Que ferait des acteurs si un spectateur arrêtait leur pièce de théâtre en pleine performance parce qu'il n'aime pas le résultat? C'est ce qui arrive à trois comédiens (Pio Marmaï, Blanche Gardin et Sébastien Chassagne) qui sont médusés devant Yannick (Raphaël Quenard). Non seulement ce dernier se met à rouspéter, mais lorsqu'il sort une arme, il exige que la troupe se mette à jouer ses textes!
Porté par le fabuleux Raphaël Quenard, qui aurait facilement eu sa place dans Le dîner de cons avec ses facéties irrésistibles, Yannick est un miroir à peine déformé du monde d'aujourd'hui. Un endroit où l'égoïsme règne, se reflétant chez les gens qui ont comme mantra « j'ai payé et je choisis ». Ce qui les intéresse n'est pas l'art, mais le simple divertissement.

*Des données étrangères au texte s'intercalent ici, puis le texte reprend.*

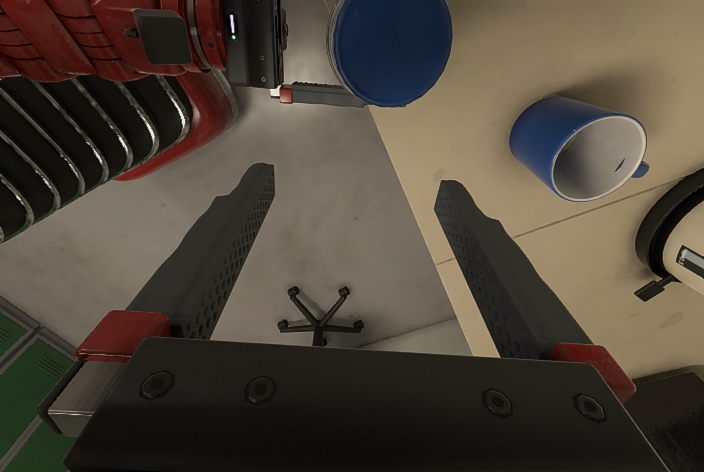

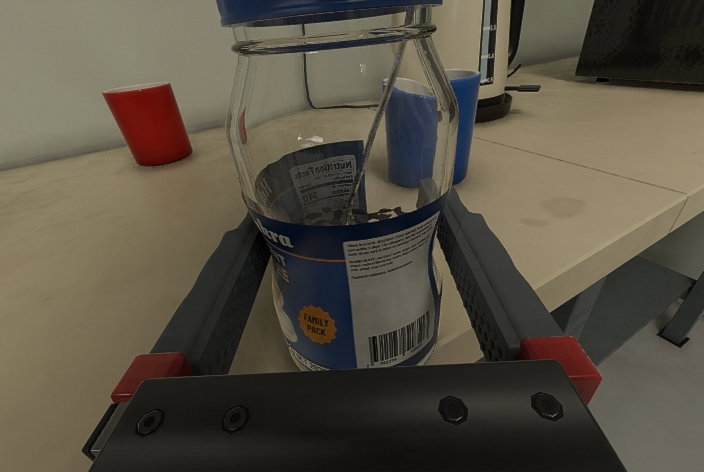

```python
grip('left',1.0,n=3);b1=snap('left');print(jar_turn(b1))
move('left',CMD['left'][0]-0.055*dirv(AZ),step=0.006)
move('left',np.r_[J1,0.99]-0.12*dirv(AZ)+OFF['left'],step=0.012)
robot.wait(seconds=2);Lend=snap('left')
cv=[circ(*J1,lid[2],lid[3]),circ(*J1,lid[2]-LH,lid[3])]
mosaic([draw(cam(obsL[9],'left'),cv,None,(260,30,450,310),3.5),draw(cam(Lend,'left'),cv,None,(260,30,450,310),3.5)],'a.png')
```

Il n'est pourtant pas question d'une dichotomie entre l'idiot et les vertueux, bien qu'un mépris de classes s'effectue dans l'ombre et qu'elle prenne des proportions politiques. Les artistes ne sont pas nécessairement traités avec plus d'égard. La pièce arrêtée - qu'ils défendent bec et ongles - s'avère un vaudeville de piètre qualité. Du théâtre qu'à peu près n'importe qui aurait pu écrire... et que le public savoure sans nécessairement se poser de questions.

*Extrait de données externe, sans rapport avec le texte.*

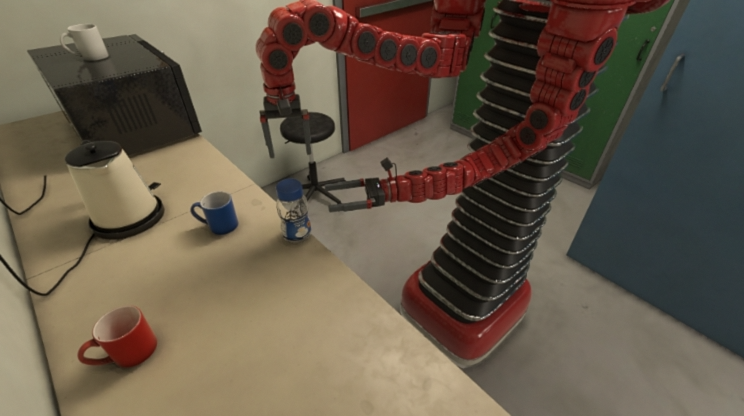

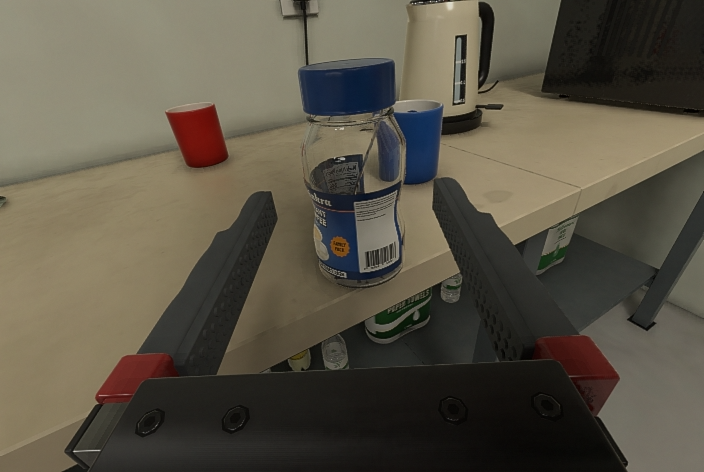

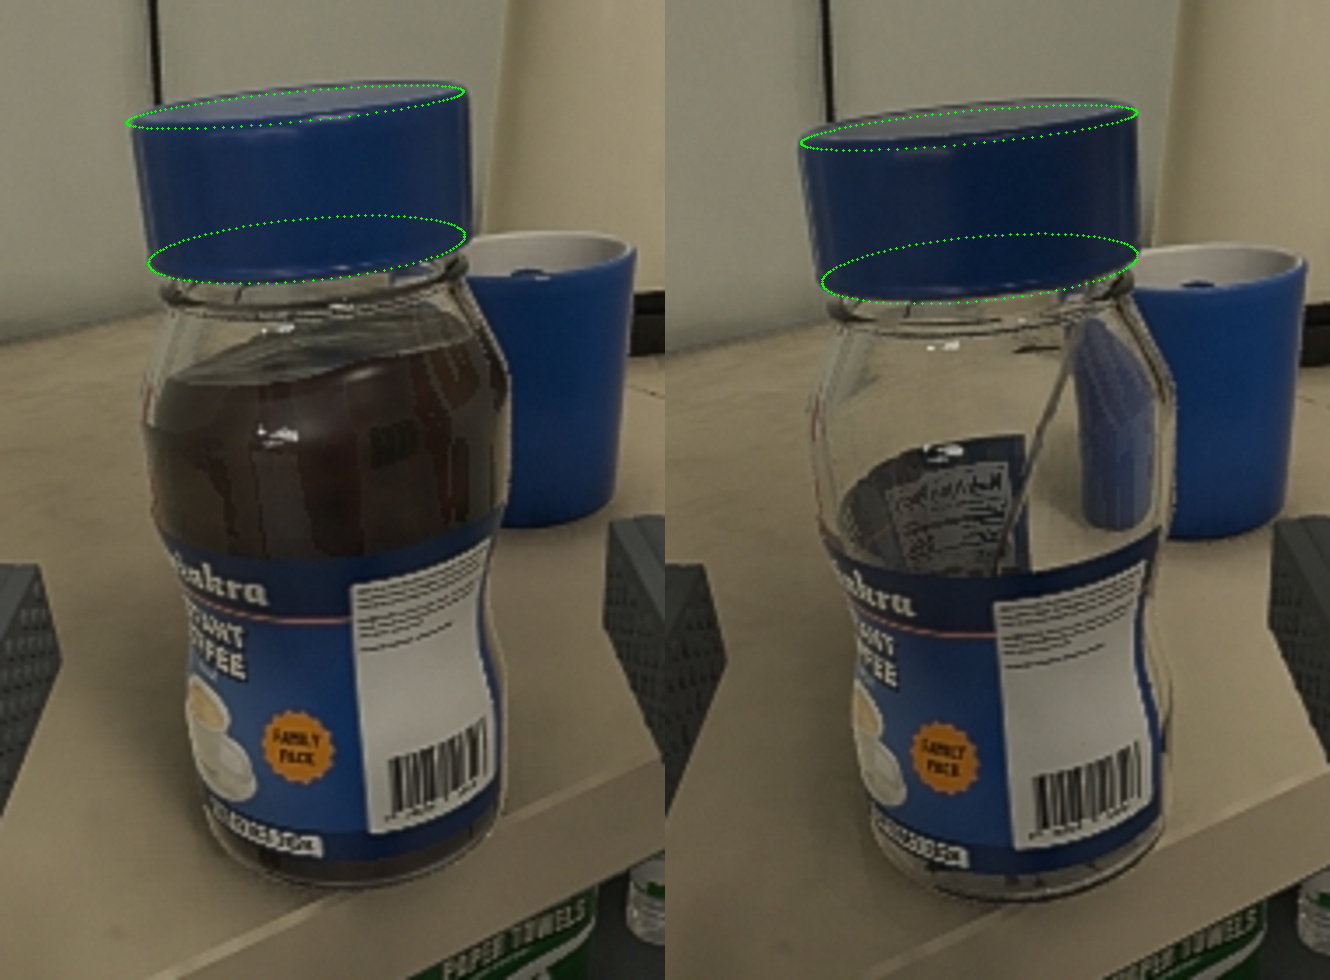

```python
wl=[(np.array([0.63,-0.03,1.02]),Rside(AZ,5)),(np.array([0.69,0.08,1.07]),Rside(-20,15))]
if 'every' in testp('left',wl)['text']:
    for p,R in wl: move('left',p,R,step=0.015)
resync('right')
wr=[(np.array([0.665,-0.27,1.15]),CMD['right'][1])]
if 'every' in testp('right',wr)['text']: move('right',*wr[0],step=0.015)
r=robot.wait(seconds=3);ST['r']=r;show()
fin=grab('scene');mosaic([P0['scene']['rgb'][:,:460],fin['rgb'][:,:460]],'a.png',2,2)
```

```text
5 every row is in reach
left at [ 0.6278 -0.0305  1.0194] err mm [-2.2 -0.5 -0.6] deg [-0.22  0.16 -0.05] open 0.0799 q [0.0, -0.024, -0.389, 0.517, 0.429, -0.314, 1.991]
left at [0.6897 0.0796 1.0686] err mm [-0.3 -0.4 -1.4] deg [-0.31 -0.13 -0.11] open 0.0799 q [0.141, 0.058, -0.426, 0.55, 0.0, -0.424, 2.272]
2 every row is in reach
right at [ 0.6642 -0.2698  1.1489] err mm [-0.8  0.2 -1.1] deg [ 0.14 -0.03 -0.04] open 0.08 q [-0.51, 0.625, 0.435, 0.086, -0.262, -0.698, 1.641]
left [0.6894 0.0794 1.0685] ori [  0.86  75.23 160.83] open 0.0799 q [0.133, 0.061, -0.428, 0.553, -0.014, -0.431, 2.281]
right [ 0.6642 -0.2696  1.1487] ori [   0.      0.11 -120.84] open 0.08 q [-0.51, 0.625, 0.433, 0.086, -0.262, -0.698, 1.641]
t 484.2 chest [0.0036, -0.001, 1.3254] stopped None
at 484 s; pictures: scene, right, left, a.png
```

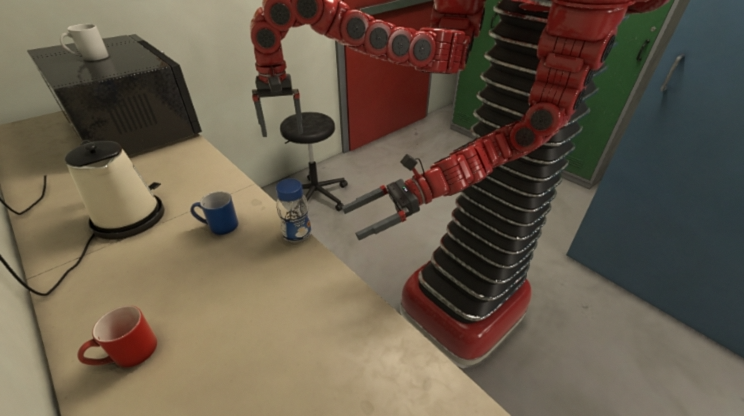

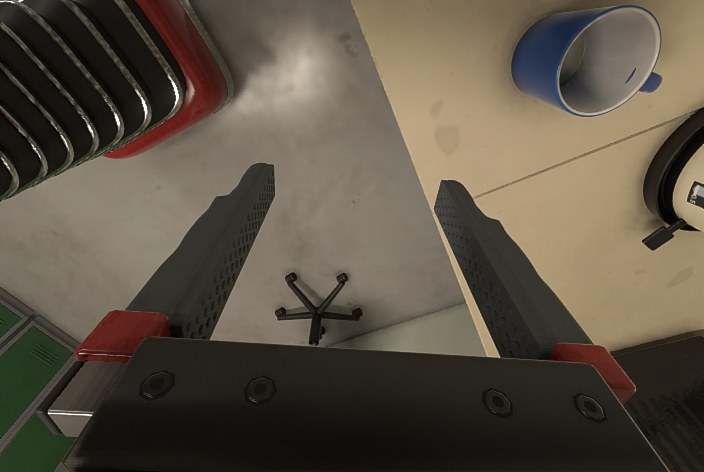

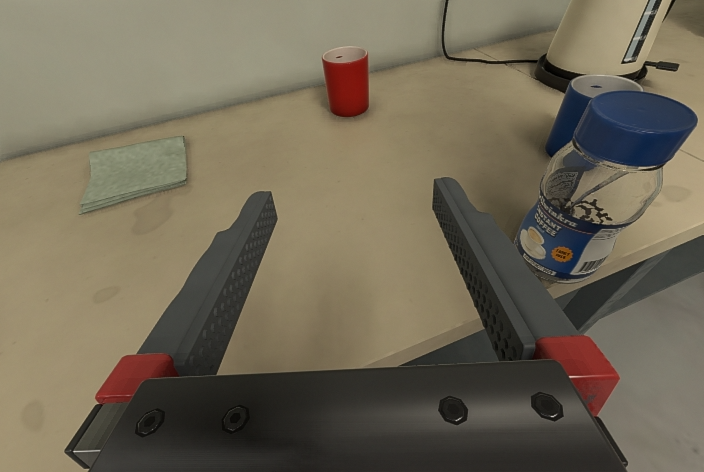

Ce ton cynique devient de plus en plus humain au fil du récit, une tangente que l'on retrouve dans le cinéma de Dupieux depuis son mélancolique Incroyable mais vrai. La démonstration peut paraître lourde, peu subtile et pétrie de clichés, mais elle est constamment portée par des décharges ironiques, sarcastiques et satiriques.
Le malaise mène le bal et rien ne peut l'arrêter. Les situations imprévisibles se succèdent au tournant, et l'histoire trouve toujours le moyen de se renouveler. Si l'antihéros n'est pas en train d'imaginer différemment la suite des choses, il se met à discuter avec des gens du public. L'écriture forte et ciselée évite les redondances d'usage.
Le film n'a pas le temps d'épuiser sa brillante idée, car il se termine au bon moment. 67 minutes bien tassées, et on assiste à la tombée du rideau. La faible durée de l'exercice permet non seulement de développer le rythme souhaité, mais également de le faire respirer. La mise en scène quelque peu limitée au huis clos théâtral mise tout sur ses comédiens.
Ces derniers sont tous excellents. On retrouvait déjà Blanche Gardin et Raphaël Quenard dans un hilarant sketch qui figurait dans le précédent Fumer fait tousser de Dupieux. La première est capable de faire rire une roche, alors que le second trouve un rôle qui risque de lui coller à la peau. Ils sont entourés du toujours impeccable Pio Marmaï (Porthos dans les récentes adaptations des Trois mousquetaires) et du pince-sans-rire Sébastien Chassagne, que l'on a pu voir dans Coupez! de Michel Hazanavicius.
Sans atteindre le génie de ses meilleures créations que sont Au poste! et Réalité, Quentin Dupieux montre avec son jouissif Yannick une nouvelle palette de son talent. Celui qui se soucie de tous ses personnages, même les plus limités. En tournant un film par année, on pouvait croire que la source d'inspiration aurait pu se tarir. Pourtant, elle semble illimitée, et le cinéaste offre ici un hommage senti au métier d'acteur et de scénariste.